Alkisah,
seorang ahli kunci yang sangat termasyhur bermaksud mewariskan satu ilmu
tertinggi dalam dunia perkuncian. Ahli kunci ini memiliki dua orang murid yang
sama-sama pandai. Setelah beberapa tahun dididik, kedua orang murid itu sudah
mahir dan menguasai semua teknik membuka segala jenis gembok. Hanya saja, ilmu
tertinggi itu harus diwariskan hanya kepada satu orang yang benar-benar
memenuhi kriteria. Oleh karena itu, untuk menentukan pewaris ilmunya, si ahli
kunci tadi kemudian menggelar sebuah ujian yang diadakan pada waktu bersamaan.
Maka
disiapkanlah dua buah peti yang tergembok rapat dan di dalamnya diisi dengan
satu bungkusan berisi barang berharga. Kedua peti yang tergembok rapat itu lalu
ditempatkan di dalam dua kamar yang bersebelahan. Berikutnya, murid pertama dan
murid kedua disuruh masuk ke dalam kamar-kamar tadi secara bersamaan.

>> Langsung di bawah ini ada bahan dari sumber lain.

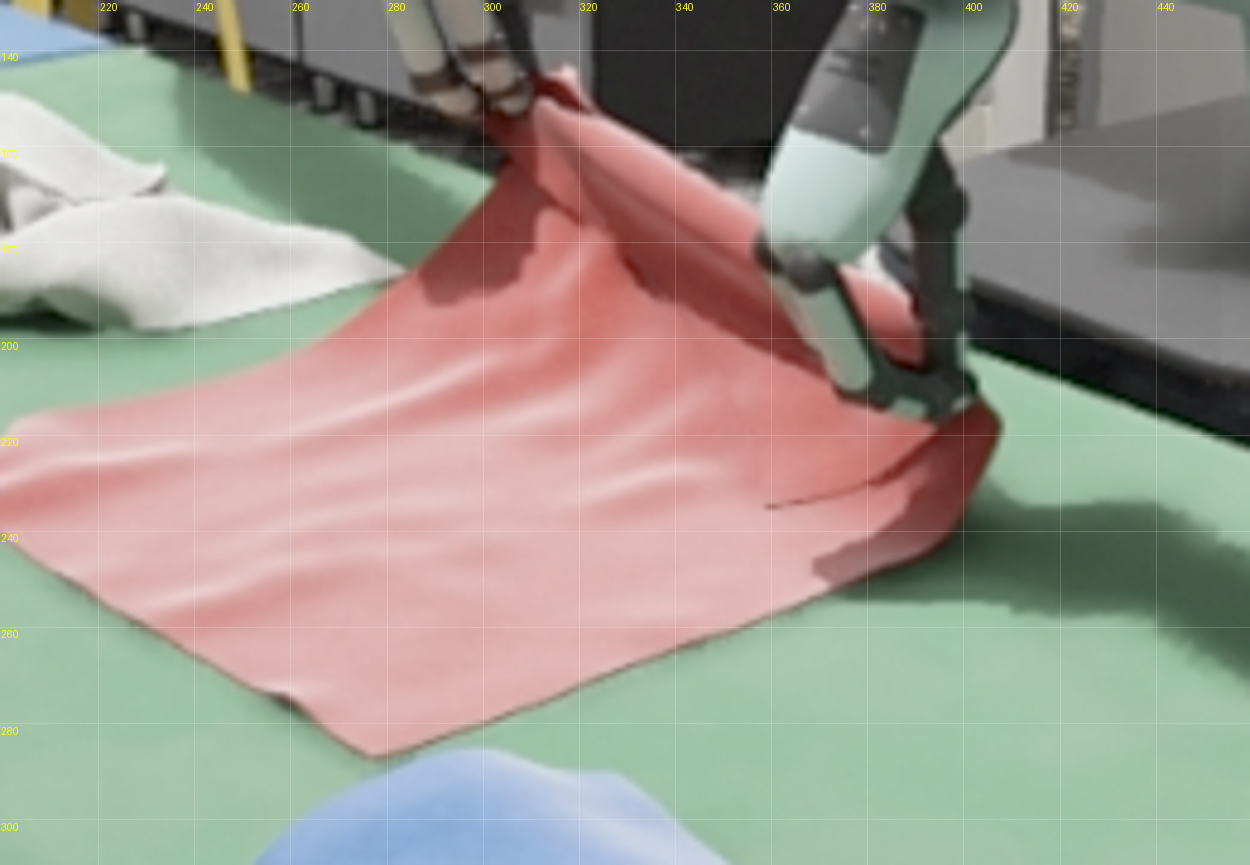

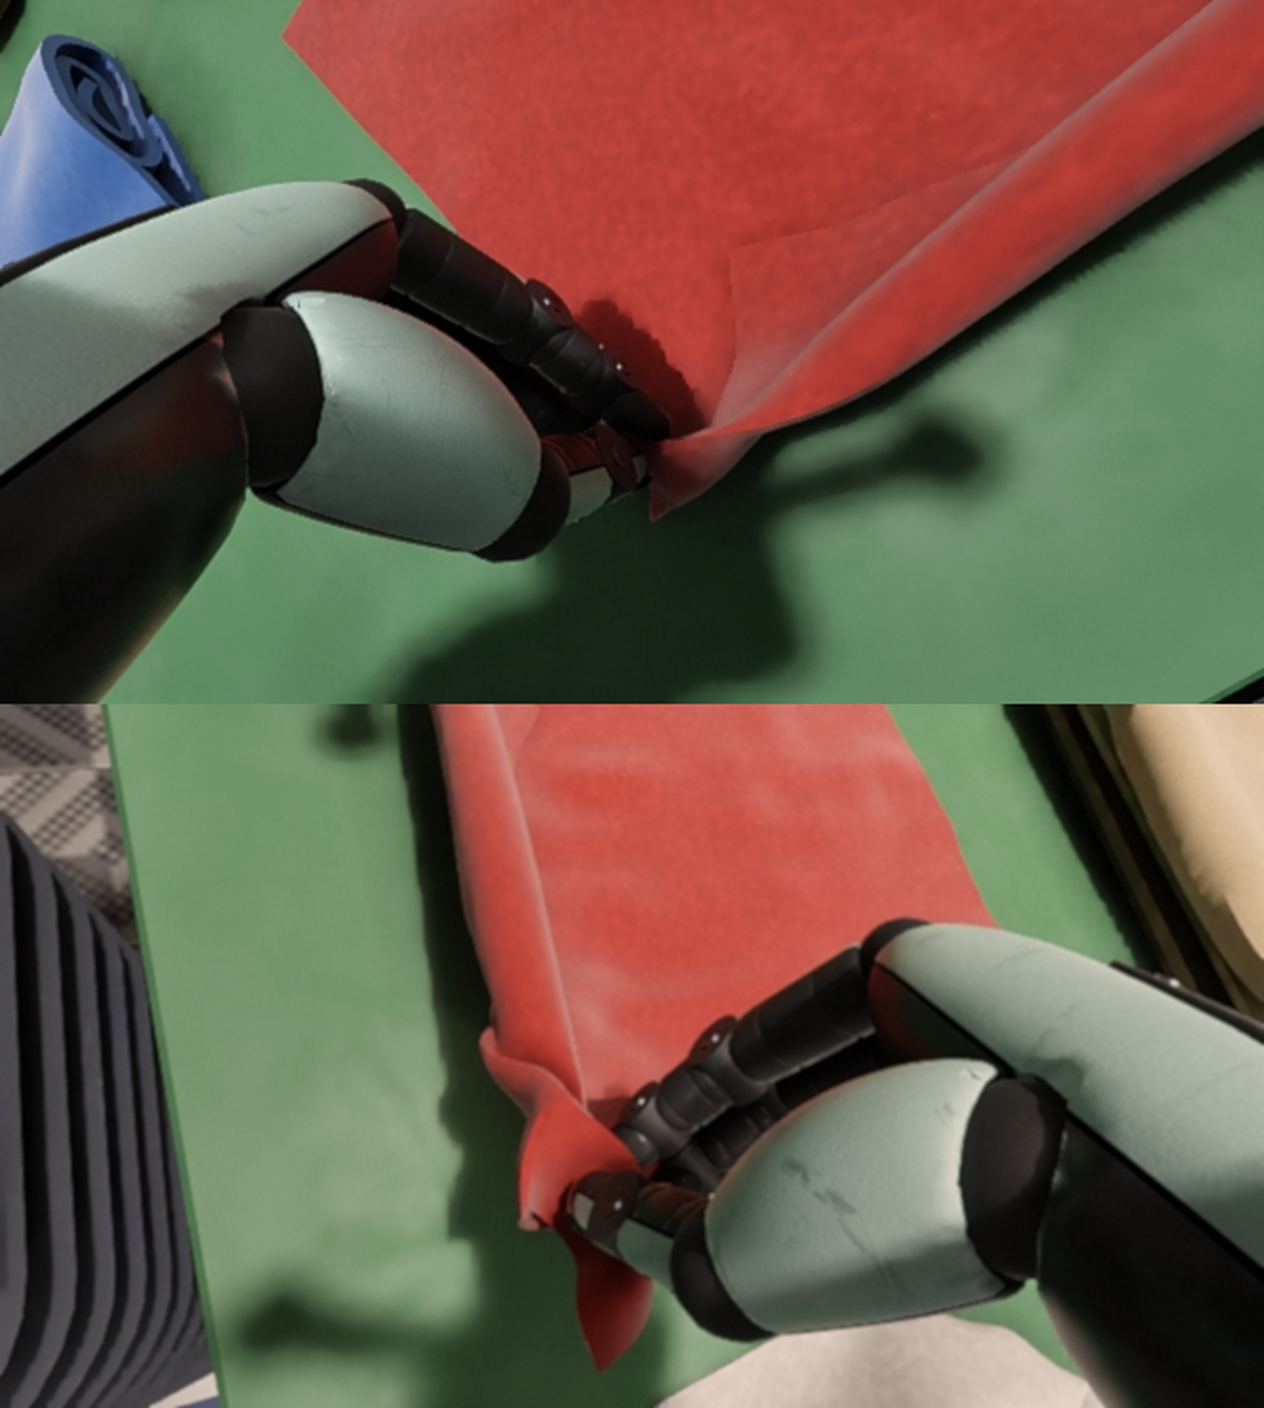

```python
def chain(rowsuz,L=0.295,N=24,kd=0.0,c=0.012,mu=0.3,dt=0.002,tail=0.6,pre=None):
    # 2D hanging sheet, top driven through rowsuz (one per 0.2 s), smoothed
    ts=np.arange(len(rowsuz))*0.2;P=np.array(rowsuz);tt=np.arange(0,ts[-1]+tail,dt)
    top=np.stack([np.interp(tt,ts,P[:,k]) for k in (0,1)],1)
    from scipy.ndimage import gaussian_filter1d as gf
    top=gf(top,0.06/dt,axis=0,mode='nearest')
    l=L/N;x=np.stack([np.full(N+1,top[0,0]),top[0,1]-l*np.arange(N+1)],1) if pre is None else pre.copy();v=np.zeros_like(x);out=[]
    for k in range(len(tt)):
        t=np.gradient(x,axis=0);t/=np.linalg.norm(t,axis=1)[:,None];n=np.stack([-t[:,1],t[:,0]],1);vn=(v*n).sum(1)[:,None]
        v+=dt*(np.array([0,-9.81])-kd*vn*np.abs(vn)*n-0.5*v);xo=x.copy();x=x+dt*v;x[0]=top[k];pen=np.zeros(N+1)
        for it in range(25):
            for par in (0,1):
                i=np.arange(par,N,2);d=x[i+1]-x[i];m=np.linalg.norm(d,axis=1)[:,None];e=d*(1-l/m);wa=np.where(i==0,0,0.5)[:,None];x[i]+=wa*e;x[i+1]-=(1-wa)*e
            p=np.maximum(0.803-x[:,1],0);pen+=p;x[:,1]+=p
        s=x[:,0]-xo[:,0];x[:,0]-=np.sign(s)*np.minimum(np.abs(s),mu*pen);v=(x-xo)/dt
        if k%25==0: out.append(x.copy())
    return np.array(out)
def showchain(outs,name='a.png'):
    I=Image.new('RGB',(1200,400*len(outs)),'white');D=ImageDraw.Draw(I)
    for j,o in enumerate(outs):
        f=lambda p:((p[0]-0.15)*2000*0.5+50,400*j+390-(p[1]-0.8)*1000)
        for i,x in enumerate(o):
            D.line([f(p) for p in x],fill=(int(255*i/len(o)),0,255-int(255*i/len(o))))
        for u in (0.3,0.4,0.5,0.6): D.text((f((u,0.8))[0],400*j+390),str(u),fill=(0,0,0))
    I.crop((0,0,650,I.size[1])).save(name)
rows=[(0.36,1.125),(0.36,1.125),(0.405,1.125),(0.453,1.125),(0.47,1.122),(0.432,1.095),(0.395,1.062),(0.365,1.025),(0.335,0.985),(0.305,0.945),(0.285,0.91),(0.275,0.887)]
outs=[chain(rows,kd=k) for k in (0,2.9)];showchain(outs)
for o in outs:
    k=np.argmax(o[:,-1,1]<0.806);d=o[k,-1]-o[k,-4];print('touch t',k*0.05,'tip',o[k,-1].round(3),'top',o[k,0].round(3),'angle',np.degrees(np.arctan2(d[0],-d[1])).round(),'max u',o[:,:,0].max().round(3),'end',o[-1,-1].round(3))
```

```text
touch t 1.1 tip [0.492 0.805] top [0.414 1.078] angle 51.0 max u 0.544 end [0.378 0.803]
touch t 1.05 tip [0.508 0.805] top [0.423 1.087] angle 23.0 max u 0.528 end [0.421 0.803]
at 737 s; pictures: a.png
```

"Tugas kalian adalah membuka gembok peti-peti di dalam kamar itu. Ayo,
laksanakan...!" perintah si ahli kunci.
Tidak
lama kemudian, murid pertama keluar dari kamar lebih dulu dan tampak berhasil
menyelesasikan tugasnya. Sang ahli kunci langsung bertanya, "Bagus,
tampaknya kau berhasil mengerjakan tugasmu. Apa isi peti itu?"
Murid
pertama menjawab dengan percaya diri dan perasaan penuh kemenangan, "Di
dalam peti itu terdapat sebuah bungkusan. Dan di dalam bungkusan itu ada sebuah
permata yang berkilauan.. Indah sekali! Andaikan saya bisa memiliki permata
itu."
Mendengar
jawaban itu yang penuh dengan rasa percaya diri itu, si ahli kunci tersenyum
bijak. Ia segera menoleh ke arah murid kedua yang baru saja keluar dari kamar.
Ia langsung menanyakan hal yang sama, "Bagus,tampaknya kau juga berhasil
mengerjakan tugasmu. Apa isi peti itu?"
Mengetahui
dirinya kalah cepat dalam membuka peti, murid kedua hanya menjawab dengan
pelan. "Saya hanya membuka gembok peti itu, lalu keluar. Saya tidak
membuka petinya, apalagi melihat isinya."
Mendengar
jawaban itu, sang ahli kunci tersenyum puas. "Baiklah. Berdasarkan hasil
ujian tadi, maka kau murid kedua, kaulah pemenangnya. Engkaulah yang akan
mewarisi ilmu tertinggi dalam dunia perkuncian yang aku miliki," demikian
si ahli kunci memutuskan.
Keputusan
ahli kunci itu kontan membuat murid pertama kaget setengah mati.
"Guru...!" teriak murid pertama yang kecewa.
"Bukankah
saya yang berhasil membuka gembok lebih cepat? Mengapa bukan saya yang dipilih
sebagai pewaris ilmu itu?" tanya si murid pertama dengan gusar.
Mendengar
kegusaran murid pertamanya itu, si ahli kunci kembali tersenyum bijak.
"Murid-muridku, dengar! Profesi kita adalah tukang kunci dan membuka
gembok adalah tugas kita. Kita harus membantu orang membuka gembok yang
kuncinya hilang atau rusak. Jika gembok sudah dibuka, tugas kita selesai. Kalau
kita juga ingin melihat isinya, itu berarti melanggar kode etik profesi kita
sebagai ahli kunci."
Selanjutnya,
si ahli kunci meneruskan nasihatnya. "Tidak perduli apa pun pekerjaan
kita, moral dan etika profesional harus dijunjung tinggi. Tanpa moral dan
etika, maka seorang ahli kunci bisa dengan mudah beralih profesi menjadi seorang
pencuri. Kalian mengerti?"
Mendengar
hal itu, murid pertama mengangguk-anggukkan kepala. Dia menyadari di mana letak
kesalahannya. Dia juga bersyukur telah mendapat satu lagi pelajaran moral yang
sangat berharga sebelum terjun ke tengah-tengah masyarakat. Walaupun kecewa
karena dirinya tidak bisa menjadi pewaris ilmu tertinggi yang dimiliki gurunya,
murid pertama merasa tetap mendapatkan sebuah ilmu yang berharga sekali. Itulah
ilmu mengenai moral dan etika profesional. Sejak saat itu, murid pertama berjanji
pada diri sendiri, kelak dalam menjalankan profesinya, ia akan menjadi seorang
ahli kunci professional yang menjunjung tinggi moralitas dan etika profesinya.